O reconhecimento por Donald Trump da
nova política é anátema àquela seguida por sete décadas pelos Estados Unidos ao
colocar sua embaixada em Jerusalém. A superpotência, embora defensora de
Israel, sempre evitara que tal posição fosse confundida com perigosa e
incondicional submissão à política israelense.
Não é decerto por acaso que Benjamin
Netanyahu possa celebrar com a Superpotência um alinhamento sem precedentes. No
passado, a despeito dos favores de Washington, a superpotência sempre cuidara
de manter uma sombra de abertura para o lado palestino. Essa sombra se torna de difícil determinação
diante de Mike Pompeo, o atual Secretário de Estado, e do Conselheiro de Segurança
Nacional, John Bolton, este último sobretudo marcado por atuação radical, que o
marginalizara em diversas administrações dos dois partidos.
O primeiro ministro de Israel, que
tem sérios problemas na área interna, por ser investigado por corrupção, pode também
celebrar a dádiva da missão estadunidense em Jerusalém, algo impensável em
tantas décadas da crise oriental.
Nunca presidente americano terá
assumido posições tão nefastas - e manifestamente contrárias ao interesse da
paz no Oriente Médio - quanto esse estranho no ninho. E 'Bibi' Netanyahu terá dificuldade de
acreditar em tantas benesses em tão curto espaço de tempo. Perseguido por
investigação policial em matéria de corrupção, eis que surje Trump benefactor, com a maçã na boca do inacreditável
reconhecimento da embaixada dos EUA em Jerusalém, o que despedaça toda a louça
de cuidadosa diplomacia quanto à paz no
Oriente Médio, que carece senão de equidade, pelo menos de uma crível sombra de
igualdade de direitos às Partes nesse litígio.

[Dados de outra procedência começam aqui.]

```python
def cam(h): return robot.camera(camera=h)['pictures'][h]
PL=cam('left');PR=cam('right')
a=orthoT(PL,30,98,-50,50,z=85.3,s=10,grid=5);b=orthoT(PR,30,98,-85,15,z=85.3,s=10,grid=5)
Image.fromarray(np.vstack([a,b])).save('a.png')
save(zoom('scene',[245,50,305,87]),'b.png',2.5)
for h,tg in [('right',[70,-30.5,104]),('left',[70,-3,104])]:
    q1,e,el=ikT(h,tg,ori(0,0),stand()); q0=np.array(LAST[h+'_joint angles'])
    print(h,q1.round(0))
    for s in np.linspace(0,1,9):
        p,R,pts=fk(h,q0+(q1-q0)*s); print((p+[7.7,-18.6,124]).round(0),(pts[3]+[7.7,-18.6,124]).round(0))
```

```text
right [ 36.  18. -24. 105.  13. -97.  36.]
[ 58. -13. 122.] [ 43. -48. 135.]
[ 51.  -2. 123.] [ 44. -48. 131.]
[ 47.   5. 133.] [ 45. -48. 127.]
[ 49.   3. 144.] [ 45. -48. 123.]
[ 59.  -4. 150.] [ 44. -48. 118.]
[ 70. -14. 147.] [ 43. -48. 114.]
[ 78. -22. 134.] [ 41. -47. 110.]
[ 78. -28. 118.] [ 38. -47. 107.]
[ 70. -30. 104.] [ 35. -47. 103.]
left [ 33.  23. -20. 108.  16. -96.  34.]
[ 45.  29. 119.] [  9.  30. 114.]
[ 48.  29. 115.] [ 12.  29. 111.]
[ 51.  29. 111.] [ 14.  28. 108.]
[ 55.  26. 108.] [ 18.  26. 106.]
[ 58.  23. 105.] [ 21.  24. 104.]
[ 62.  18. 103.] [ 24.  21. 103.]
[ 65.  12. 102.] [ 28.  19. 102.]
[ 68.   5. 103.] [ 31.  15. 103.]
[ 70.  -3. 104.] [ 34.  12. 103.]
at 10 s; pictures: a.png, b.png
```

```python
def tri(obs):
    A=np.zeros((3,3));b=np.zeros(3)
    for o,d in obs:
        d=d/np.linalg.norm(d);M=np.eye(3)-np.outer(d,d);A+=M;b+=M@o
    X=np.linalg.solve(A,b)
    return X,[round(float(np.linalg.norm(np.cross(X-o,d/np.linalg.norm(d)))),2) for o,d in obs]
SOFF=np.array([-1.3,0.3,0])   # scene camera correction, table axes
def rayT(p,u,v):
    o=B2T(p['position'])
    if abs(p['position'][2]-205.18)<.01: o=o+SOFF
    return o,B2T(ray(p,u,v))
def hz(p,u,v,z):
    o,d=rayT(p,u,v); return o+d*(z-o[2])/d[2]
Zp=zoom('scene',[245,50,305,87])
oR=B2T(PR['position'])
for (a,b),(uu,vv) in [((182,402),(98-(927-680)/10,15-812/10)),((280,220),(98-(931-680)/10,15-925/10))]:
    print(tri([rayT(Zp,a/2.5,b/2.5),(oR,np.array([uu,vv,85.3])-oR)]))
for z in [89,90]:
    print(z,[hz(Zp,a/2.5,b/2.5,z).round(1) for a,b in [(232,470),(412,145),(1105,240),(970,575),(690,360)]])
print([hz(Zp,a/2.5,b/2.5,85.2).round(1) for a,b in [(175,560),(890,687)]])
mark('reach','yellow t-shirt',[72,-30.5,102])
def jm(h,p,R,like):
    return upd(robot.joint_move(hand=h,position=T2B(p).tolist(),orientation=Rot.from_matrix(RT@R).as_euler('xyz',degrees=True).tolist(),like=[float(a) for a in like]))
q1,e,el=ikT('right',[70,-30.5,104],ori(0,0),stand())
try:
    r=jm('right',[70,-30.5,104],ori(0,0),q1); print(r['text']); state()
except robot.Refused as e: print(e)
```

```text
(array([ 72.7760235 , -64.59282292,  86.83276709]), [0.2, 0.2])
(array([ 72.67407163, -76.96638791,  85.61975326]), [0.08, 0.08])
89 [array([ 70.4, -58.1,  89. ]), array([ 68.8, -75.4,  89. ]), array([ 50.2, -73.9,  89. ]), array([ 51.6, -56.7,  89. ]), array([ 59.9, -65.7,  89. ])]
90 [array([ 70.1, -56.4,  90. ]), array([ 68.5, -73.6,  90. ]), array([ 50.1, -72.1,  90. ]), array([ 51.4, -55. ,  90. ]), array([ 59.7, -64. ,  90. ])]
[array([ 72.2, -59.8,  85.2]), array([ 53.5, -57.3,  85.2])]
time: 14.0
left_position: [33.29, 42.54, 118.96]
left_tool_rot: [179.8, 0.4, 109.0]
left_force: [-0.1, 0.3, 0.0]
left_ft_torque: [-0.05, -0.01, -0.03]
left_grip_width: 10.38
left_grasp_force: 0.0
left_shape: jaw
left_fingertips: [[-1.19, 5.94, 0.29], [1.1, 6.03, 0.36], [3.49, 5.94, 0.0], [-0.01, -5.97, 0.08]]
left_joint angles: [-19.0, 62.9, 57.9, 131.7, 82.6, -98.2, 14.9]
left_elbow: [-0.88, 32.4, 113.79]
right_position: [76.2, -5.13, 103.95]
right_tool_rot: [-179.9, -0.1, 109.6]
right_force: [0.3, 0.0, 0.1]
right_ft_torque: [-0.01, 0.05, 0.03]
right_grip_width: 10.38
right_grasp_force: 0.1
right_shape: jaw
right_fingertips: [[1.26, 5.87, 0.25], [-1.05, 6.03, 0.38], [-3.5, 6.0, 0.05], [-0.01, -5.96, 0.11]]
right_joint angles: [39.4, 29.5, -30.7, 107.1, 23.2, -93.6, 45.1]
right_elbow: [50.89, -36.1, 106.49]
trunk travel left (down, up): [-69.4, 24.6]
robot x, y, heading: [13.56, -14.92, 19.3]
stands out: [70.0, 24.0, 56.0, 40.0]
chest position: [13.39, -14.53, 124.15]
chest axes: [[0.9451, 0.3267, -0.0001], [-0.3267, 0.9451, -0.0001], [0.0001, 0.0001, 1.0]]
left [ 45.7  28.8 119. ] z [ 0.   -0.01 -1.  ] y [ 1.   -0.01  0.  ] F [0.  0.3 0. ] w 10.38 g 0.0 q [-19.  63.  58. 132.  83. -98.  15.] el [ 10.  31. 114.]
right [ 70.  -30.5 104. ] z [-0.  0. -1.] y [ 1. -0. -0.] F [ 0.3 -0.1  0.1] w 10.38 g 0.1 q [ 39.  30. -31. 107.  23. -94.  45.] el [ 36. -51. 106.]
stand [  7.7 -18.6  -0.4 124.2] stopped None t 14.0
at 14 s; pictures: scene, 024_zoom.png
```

Tal inauguração ensejada pelo calamitoso
despreparo, ou coisa pior, de parte de Donald Trump - que escarnece de tantas
décadas de respeito aos cuidados e rituais políticos de imponente número de
antecessores políticos (bipartidários na verdade na observância de regras que
não mudavam, tanto sob democratas, quanto republicanos) - ao irromper agora
nesse terreno, com o descuidado que é próprio dos eternos aprendizes - só tende
a prometer ulteriores dissabores, eis que a direita de Trump, pela sua
incompetência, das duas uma, ou é instrumentalizada pelo finório Netanyahu, ou
se deixa carregar a ulterior crise oriental, órfã que está essa antiga causa de
um guardião que, por ter boas ideias na cabeça,
possa vir a livrar-se dos instrumentalizadores de plantão.